La inteligencia artificial y el aprendizaje automático pueden dar lugar a soluciones nuevas para las empresas. Esto es lo que los líderes de TI deben saber para lanzar y mantener una estrategia exitosa de aprendizaje de la máquina.
Machine learning (ML) se está convirtiendo rápidamente en una prueba decisiva para los CIO avanzados y las empresas que no adopten el aprendizaje automático para el desarrollo de productos o las operaciones de negocios, corren el riesgo de quedar por detrás de competidores más ágiles en la próxima década.
Eso es según Dan Olley, quien, como CTO de Elsevier, la unidad de información científica y de salud de RELX Group, ha aumentado la adopción de su organización de las tecnologías de ML en los últimos años, pues cree fundamentalmente que se está en un punto de inflexión con el aprendizaje automático y que va a cambiar la forma en que se interactúa con el mundo digital durante la próxima década.
Es una suposición razonable. El crecimiento en el poder de cálculo, la creciente sofisticación de algoritmos y modelos de entrenamiento y una fuente aparentemente ilimitada de datos han facilitado importantes innovaciones en la inteligencia artificial.
La IA, que incluye cualquier tecnología en la que una máquina pueda imitar el comportamiento de la mente humana, incluye subcampos tales como ML, en los que los algoritmos basados en estadísticas automatizan la ingeniería del conocimiento. Google, Amazon, Baidu y otros están dedicando más dinero en AI y ML. Por otra parte, la actividad empresarial desencadenada por estos acontecimientos atrajo tres veces más inversión en 2016 -entre 26.000 y 39.000 millones de dólares, según el McKinsey Global Institute.
El tiempo para adoptar AI y ML es ahora
La adopción de AI fuera del sector de la tecnología se encuentra en su mayor parte en una fase temprana, experimental, con pocas empresas que la despliegan a escala, informa McKinsey. Las empresas que aún no han adoptado la tecnología de la IA a escala o como parte central de su negocio no están seguras de los beneficios que pueden esperar de tales inversiones, de acuerdo con McKinsey. Pero Olley, cuyos esfuerzos de ML en Elsevier han ayudado a clientes farmacéuticos a descubrir fármacos y entregar información médica relevante, afirma que los casos de uso de ML abundan en gestión del talento, ventas y marketing, atención al cliente y otras áreas.
Dan Olley y Gartner ofrecen los siguientes consejos:
1. Entender dónde encaja la ciencia de datos
No es necesario centralizar su ciencia de datos y las operaciones ML. De hecho, puede tener sentido integrar la ciencia de los datos y el aprendizaje automático en cada departamento, incluyendo ventas, marketing, recursos humanos y finanzas.
2. Comenzar
Gartner dice que debe fomentar pequeños experimentos en diferentes áreas de negocio con tecnologías de IA particulares para propósitos de aprendizaje, no ROI.

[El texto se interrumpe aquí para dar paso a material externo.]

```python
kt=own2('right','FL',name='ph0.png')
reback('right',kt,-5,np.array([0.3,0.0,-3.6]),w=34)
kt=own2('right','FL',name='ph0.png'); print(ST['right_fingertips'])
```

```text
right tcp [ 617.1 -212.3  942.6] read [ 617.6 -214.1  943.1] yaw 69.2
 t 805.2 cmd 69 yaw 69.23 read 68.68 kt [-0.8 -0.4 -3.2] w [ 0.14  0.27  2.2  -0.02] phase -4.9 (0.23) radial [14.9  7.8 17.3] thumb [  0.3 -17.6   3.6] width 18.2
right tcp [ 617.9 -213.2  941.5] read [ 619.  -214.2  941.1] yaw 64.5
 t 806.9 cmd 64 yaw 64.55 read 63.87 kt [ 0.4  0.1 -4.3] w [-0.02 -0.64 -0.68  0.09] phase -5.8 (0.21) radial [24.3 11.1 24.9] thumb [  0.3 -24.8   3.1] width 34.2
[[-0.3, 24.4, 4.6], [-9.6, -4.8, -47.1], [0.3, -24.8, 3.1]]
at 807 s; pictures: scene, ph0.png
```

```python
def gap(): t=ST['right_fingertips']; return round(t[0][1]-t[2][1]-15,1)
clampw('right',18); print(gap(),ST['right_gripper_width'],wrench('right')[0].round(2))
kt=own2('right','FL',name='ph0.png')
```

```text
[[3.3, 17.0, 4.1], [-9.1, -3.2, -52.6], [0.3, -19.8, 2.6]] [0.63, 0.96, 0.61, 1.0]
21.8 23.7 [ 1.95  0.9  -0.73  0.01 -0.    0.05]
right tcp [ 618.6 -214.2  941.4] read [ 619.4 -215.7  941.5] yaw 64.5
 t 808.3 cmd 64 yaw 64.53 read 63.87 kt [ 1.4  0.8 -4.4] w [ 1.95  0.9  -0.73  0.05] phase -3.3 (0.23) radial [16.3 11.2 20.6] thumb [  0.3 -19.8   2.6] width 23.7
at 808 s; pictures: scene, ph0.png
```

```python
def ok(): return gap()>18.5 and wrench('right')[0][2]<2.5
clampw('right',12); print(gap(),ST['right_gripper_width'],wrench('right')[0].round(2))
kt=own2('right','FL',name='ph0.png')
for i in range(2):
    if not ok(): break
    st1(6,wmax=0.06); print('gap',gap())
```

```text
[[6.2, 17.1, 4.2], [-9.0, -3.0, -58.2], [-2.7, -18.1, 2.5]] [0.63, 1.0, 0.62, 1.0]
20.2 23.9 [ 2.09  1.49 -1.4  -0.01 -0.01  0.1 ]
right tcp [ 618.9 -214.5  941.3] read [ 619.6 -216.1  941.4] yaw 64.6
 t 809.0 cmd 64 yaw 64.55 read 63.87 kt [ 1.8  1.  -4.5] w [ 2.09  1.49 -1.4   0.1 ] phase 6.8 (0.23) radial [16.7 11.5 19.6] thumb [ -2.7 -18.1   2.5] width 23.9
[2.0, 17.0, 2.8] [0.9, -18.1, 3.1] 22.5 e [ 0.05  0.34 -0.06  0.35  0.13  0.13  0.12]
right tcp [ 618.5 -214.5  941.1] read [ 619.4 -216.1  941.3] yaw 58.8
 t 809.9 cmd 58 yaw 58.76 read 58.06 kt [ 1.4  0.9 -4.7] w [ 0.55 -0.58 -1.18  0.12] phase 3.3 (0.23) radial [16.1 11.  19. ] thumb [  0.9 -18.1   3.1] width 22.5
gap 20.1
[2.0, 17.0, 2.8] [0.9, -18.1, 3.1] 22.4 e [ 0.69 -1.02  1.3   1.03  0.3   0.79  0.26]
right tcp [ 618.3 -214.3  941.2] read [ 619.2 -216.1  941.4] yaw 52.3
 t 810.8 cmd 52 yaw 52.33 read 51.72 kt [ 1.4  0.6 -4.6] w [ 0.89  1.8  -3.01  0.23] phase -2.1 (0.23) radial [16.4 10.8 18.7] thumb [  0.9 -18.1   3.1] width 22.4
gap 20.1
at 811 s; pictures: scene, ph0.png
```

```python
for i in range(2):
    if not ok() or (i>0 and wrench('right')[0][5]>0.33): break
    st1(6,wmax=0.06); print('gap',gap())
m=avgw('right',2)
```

3. Trate sus datos como si fuera dinero
Los CIO deben tratar sus datos como si fueran dinero administrándolos, protegiéndolos y obsesionándolos.
4. Deja de buscar personas perfectas para el puesto
Los científicos de datos tienden a ser las personas que tienen una alta aptitud en matemáticas y estadísticas y son expertos en encontrar ideas en los datos, no necesariamente ingenieros de software que pueden escribir algoritmos y productos de artesanía.
5. Construir un currículo de formación en ciencias de los datos
No todo el mundo que practica la ciencia de los datos va a ser un científico de datos o requiere un cinturón negro en la materia. Gartner le aconseja identificar el conocimiento de AI y las brechas de talento y desarrollar un plan de formación y contratación para construir sus capacidades.
6. Endose la ciencia de los datos y las plataformas ML
Las empresas que se ponen al día con AI y ML o que son inseguros acerca de cómo abordar un problema de ciencia de datos puede volcar sus datos en las plataformas de ciencias de datos.
7. Cuidado con los “datos derivados”
Si va a compartir sus algoritmos con un socio entiende que están viendo sus datos tenga en cuenta que sus datos son la nueva moneda.
8. No siempre hay que tratar de resolver el problema completo
Resuelva cada trozo del problema. Obtenga más datos. Construya con el tiempo.
9. No piense demasiado en sus modelos de datos
Es más importante obtener los conjuntos de entrenamiento adecuados que perfeccionar los modelos de datos.